NASA’s Jet Propulsion Laboratory launched a new Website July 29 providing a centralized information resource on the asteroids and comets that, relatively speaking, whiz by Earth on a daily basis. There are a lot of them.
According to NASA, Earth is pummeled by more than 100 tons of material daily that spews off asteroids and comets, mostly just dust and very small particles. Once a day a basketball-sized object strikes Earth’s atmosphere and burns up, and several times a year a fragment the size of a small car hits Earth’s atmosphere.
On rare occasions, sizable fragments survive their fiery passage through Earth’s atmosphere and hit the surface, becoming meteorites.

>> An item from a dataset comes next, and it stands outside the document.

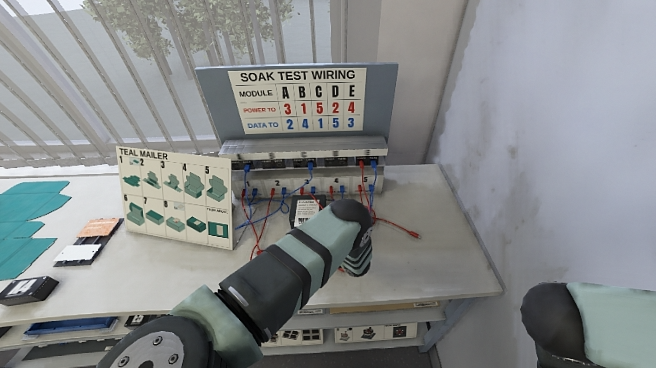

“Most people have a fascination with near-Earth objects,” Don Yeomans, manager of NASA’s Near-Earth Object Program Office at JPL, said in a statement. “And I have to agree with them. I have studied them for over three decades, and I find them to be scientifically fascinating, and a few are potentially hazardous to Earth. The goal of our Website is to provide the public with the most up-to-date and accurate information on these intriguing objects.”
The site provides information on NASA’s missions to study comets, asteroids and near-Earth objects. It also provides the basic facts and the latest in science and research on these objects. News about near-Earth object discoveries and Earth flybys will be available and made accessible on the site via a downloadable widget and RSS feed.
“This innovative new Web application gives the public an unprecedented look at what’s going on in near-Earth space,” said Lindley Johnson, program executive for the Near-Earth Objects Observation program at NASA headquarters in Washington.